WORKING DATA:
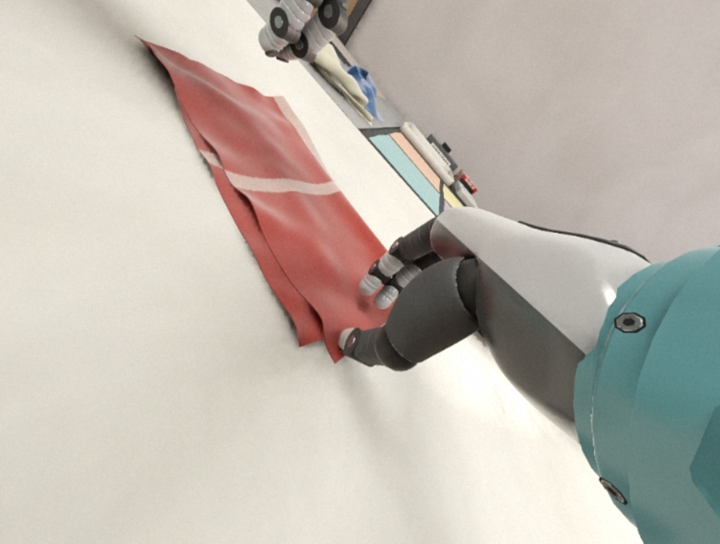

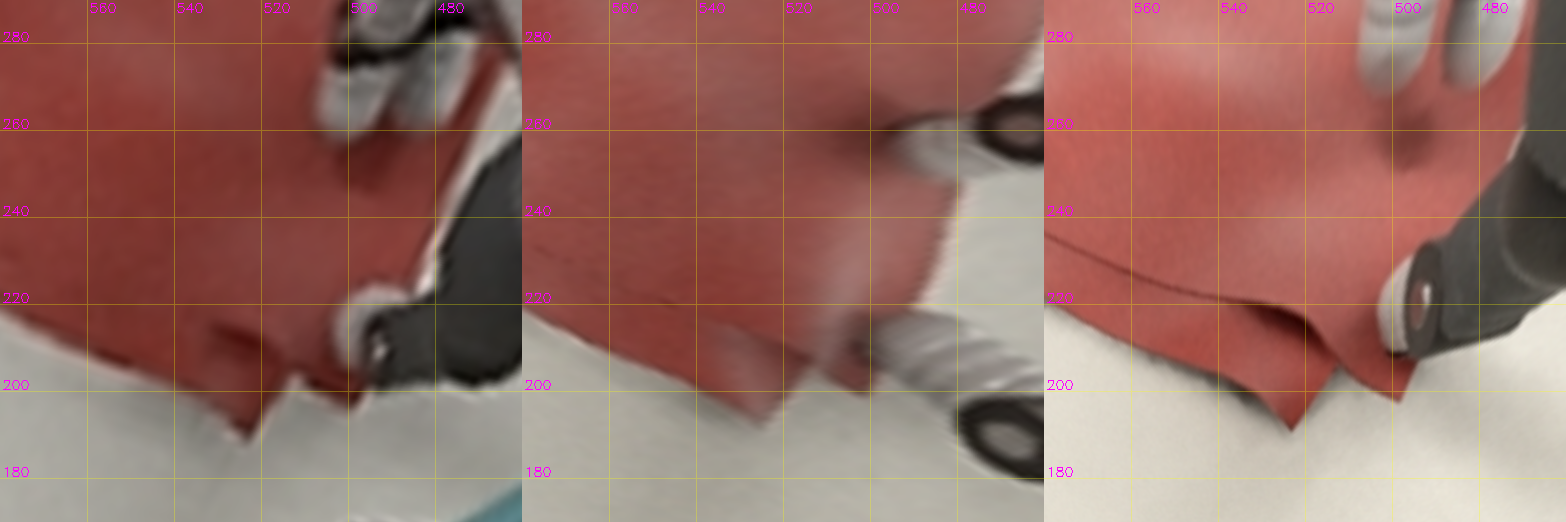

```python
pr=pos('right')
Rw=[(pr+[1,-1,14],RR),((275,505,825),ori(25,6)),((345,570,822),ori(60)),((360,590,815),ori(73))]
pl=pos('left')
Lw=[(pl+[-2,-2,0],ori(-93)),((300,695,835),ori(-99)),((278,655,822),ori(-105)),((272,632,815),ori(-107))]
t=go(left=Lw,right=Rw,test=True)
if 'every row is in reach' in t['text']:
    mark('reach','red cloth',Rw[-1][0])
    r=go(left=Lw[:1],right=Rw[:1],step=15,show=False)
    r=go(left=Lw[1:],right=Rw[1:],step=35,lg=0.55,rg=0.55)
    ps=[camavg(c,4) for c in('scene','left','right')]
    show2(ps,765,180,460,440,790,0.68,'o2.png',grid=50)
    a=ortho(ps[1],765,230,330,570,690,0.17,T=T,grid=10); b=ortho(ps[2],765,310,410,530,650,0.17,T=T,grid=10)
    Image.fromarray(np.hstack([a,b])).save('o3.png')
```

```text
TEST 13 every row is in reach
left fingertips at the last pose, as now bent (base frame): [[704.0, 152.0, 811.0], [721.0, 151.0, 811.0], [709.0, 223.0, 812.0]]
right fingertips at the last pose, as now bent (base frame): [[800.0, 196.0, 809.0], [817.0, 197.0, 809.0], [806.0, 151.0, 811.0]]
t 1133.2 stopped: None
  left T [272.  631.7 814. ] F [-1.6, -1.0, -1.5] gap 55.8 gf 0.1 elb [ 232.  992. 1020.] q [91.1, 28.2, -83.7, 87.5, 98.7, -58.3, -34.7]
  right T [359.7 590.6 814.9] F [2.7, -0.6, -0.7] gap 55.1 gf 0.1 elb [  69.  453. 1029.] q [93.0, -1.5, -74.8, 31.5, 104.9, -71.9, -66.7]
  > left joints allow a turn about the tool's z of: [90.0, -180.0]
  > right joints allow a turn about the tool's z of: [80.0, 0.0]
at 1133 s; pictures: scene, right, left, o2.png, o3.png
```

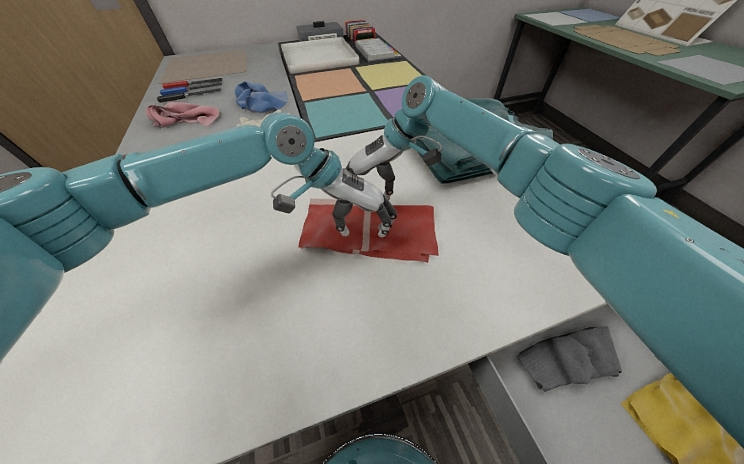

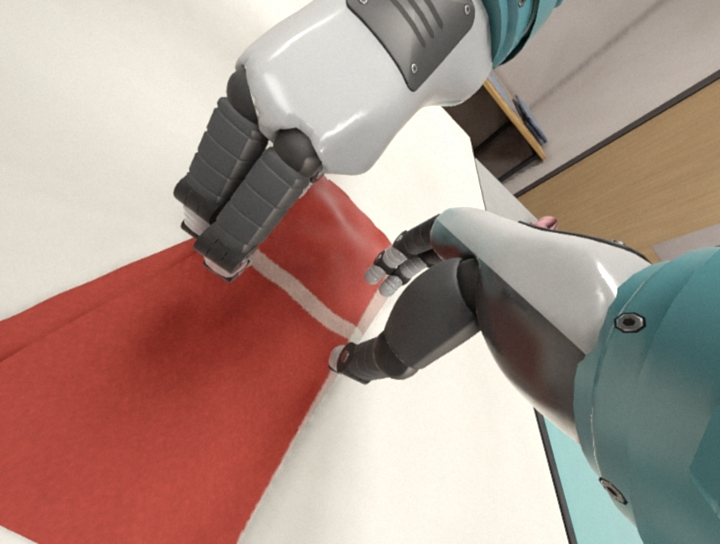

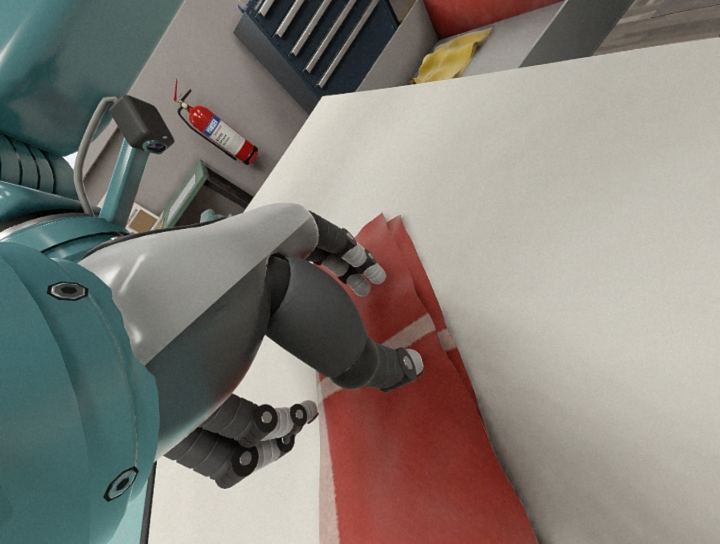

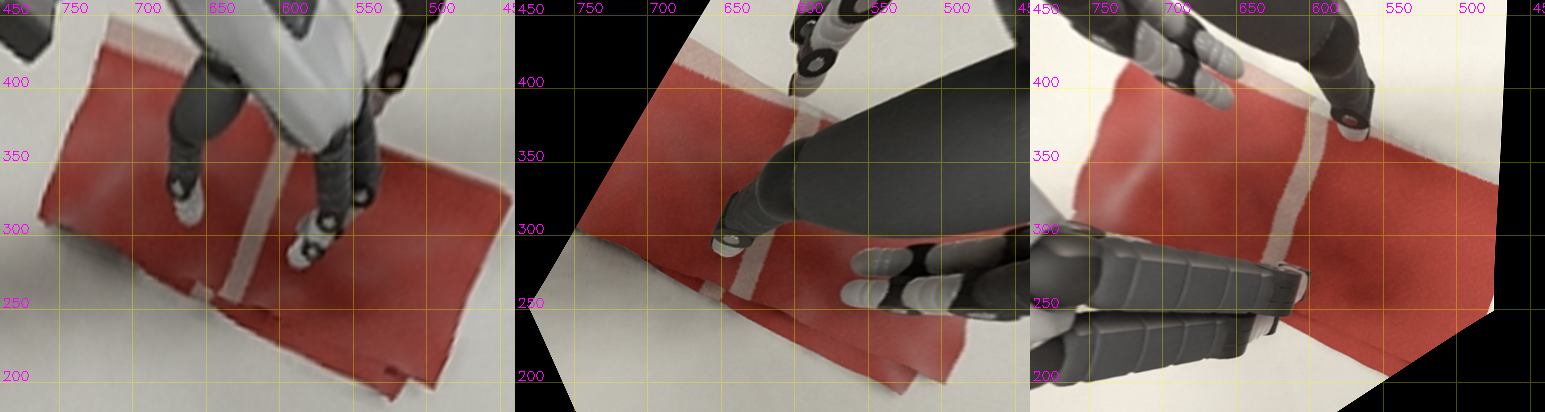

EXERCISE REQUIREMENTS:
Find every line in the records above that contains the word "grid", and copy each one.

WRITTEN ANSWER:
    show2(ps,765,180,460,440,790,0.68,'o2.png',grid=50)
    a=ortho(ps[1],765,230,330,570,690,0.17,T=T,grid=10); b=ortho(ps[2],765,310,410,530,650,0.17,T=T,grid=10)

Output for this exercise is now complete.